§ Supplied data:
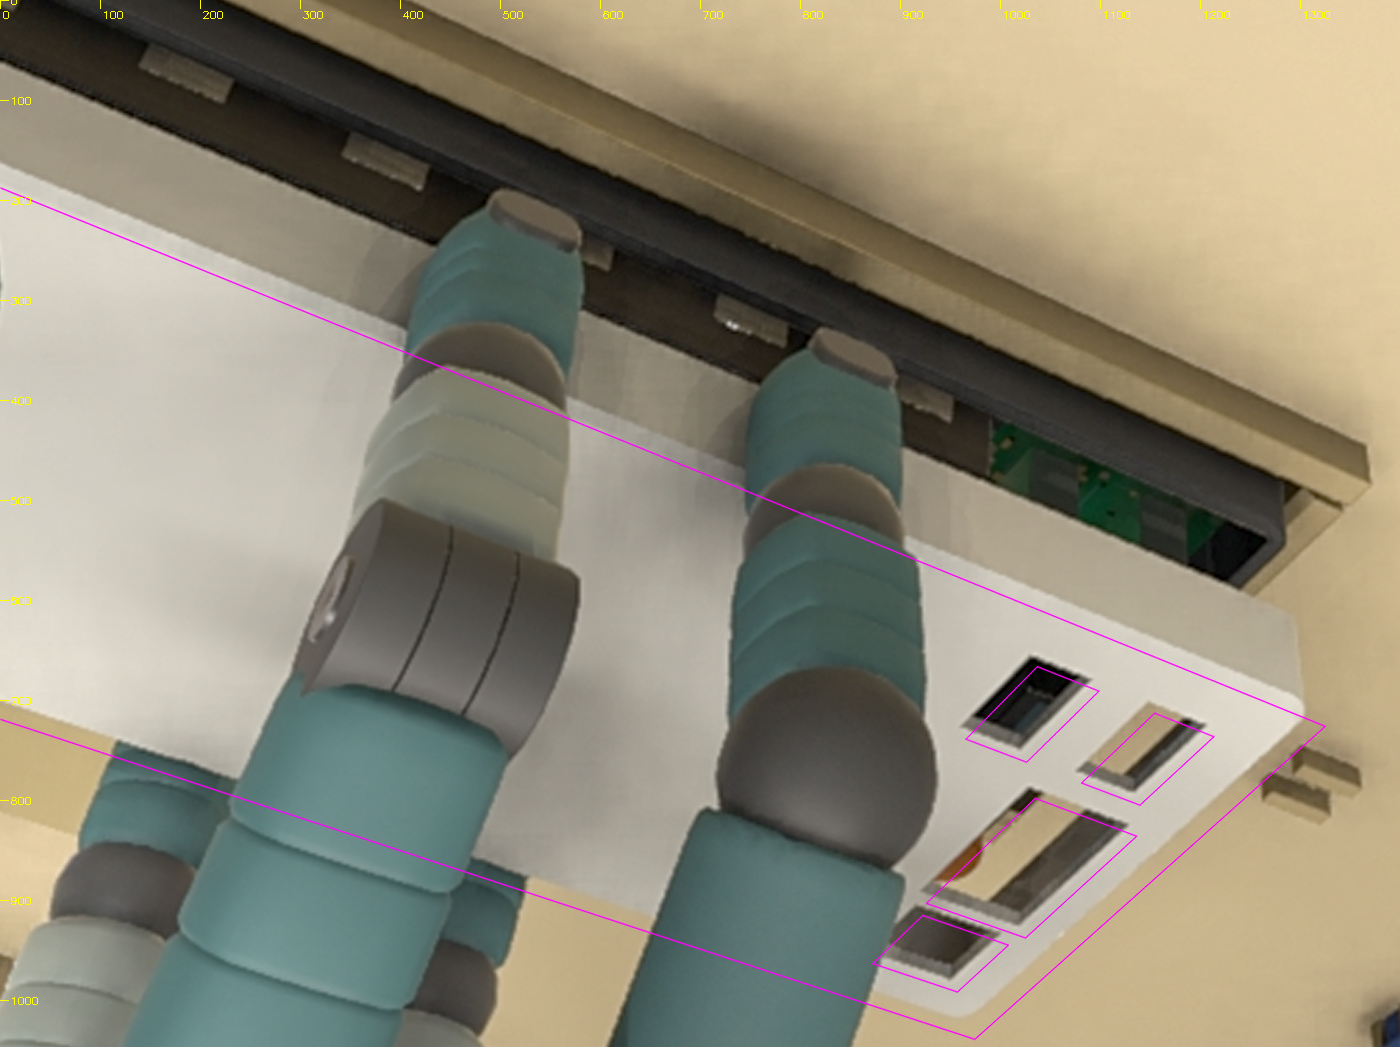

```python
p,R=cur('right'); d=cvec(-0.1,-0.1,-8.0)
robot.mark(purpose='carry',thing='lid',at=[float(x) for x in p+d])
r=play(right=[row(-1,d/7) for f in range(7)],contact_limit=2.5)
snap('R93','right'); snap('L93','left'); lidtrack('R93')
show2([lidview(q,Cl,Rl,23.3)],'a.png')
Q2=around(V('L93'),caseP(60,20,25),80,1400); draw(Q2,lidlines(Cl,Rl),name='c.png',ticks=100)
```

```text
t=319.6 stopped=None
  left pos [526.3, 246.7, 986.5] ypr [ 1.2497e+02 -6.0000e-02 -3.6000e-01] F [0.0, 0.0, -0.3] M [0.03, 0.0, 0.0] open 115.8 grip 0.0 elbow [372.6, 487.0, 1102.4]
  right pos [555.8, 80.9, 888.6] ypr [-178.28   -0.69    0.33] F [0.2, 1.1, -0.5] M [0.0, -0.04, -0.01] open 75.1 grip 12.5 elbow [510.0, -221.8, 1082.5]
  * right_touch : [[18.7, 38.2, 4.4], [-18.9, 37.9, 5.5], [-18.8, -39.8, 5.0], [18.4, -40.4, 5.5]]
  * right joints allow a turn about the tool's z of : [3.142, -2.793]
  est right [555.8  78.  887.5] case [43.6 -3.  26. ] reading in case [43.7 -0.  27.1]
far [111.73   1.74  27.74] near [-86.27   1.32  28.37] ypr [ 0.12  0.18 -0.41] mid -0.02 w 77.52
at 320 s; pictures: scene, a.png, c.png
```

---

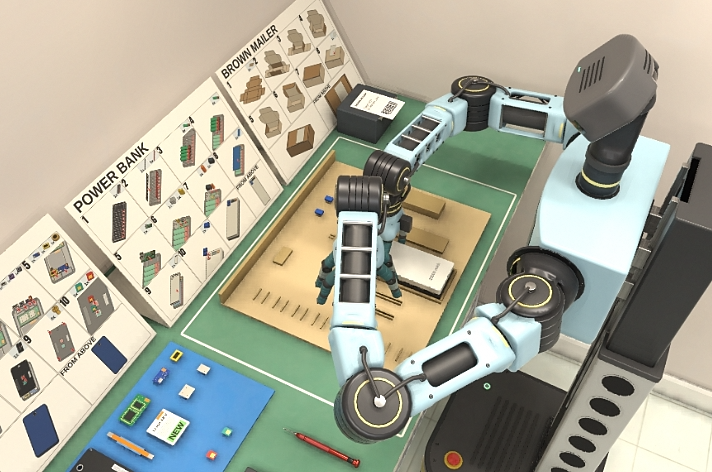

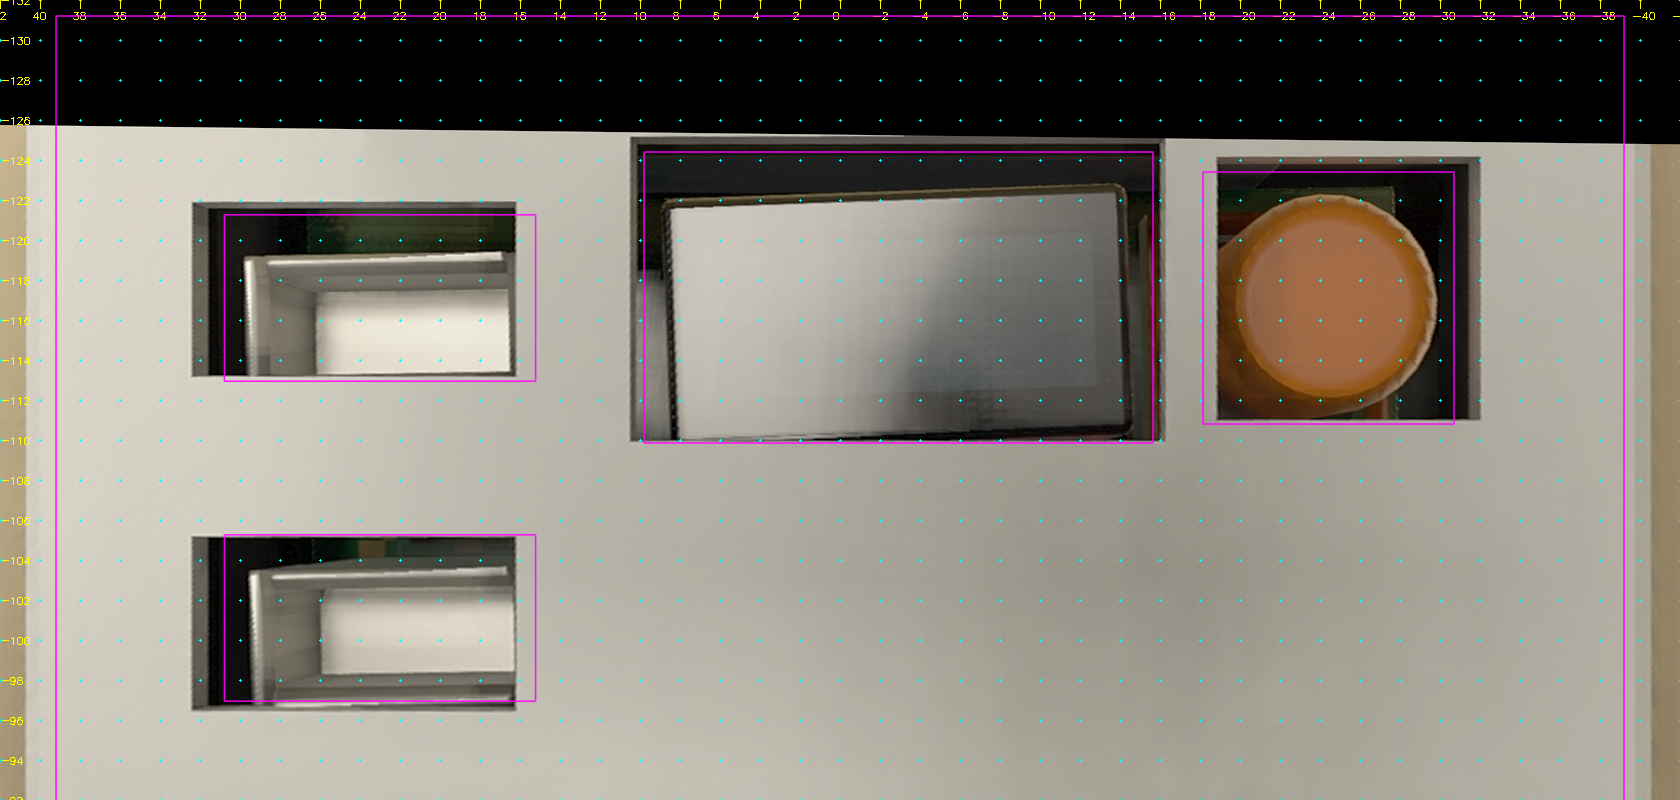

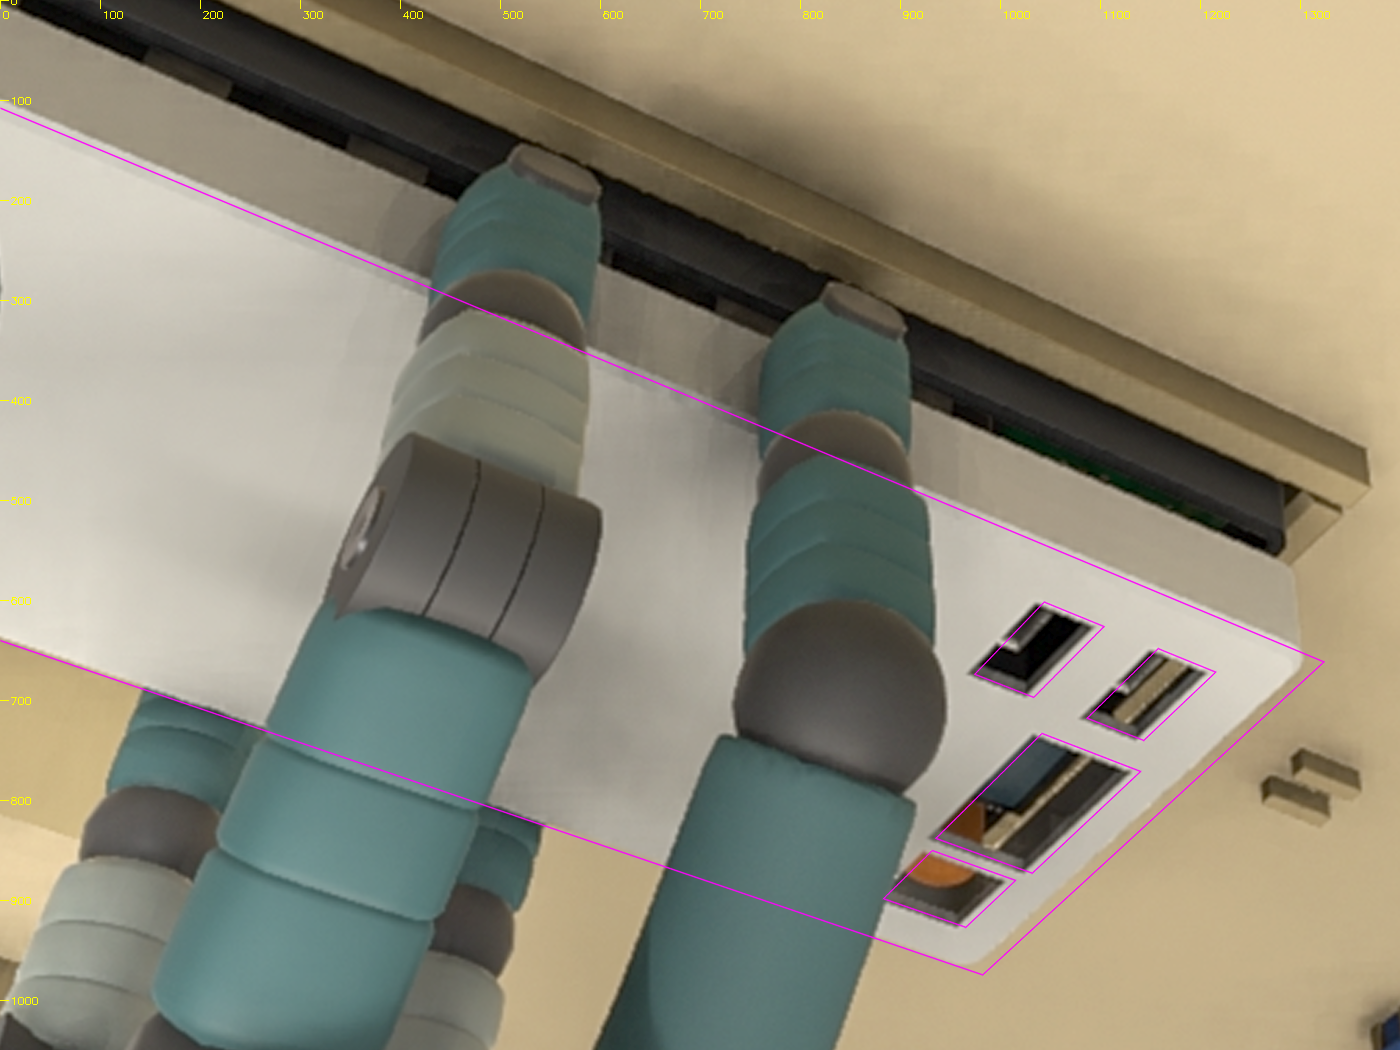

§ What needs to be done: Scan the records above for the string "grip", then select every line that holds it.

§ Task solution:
  left pos [526.3, 246.7, 986.5] ypr [ 1.2497e+02 -6.0000e-02 -3.6000e-01] F [0.0, 0.0, -0.3] M [0.03, 0.0, 0.0] open 115.8 grip 0.0 elbow [372.6, 487.0, 1102.4]
  right pos [555.8, 80.9, 888.6] ypr [-178.28   -0.69    0.33] F [0.2, 1.1, -0.5] M [0.0, -0.04, -0.01] open 75.1 grip 12.5 elbow [510.0, -221.8, 1082.5]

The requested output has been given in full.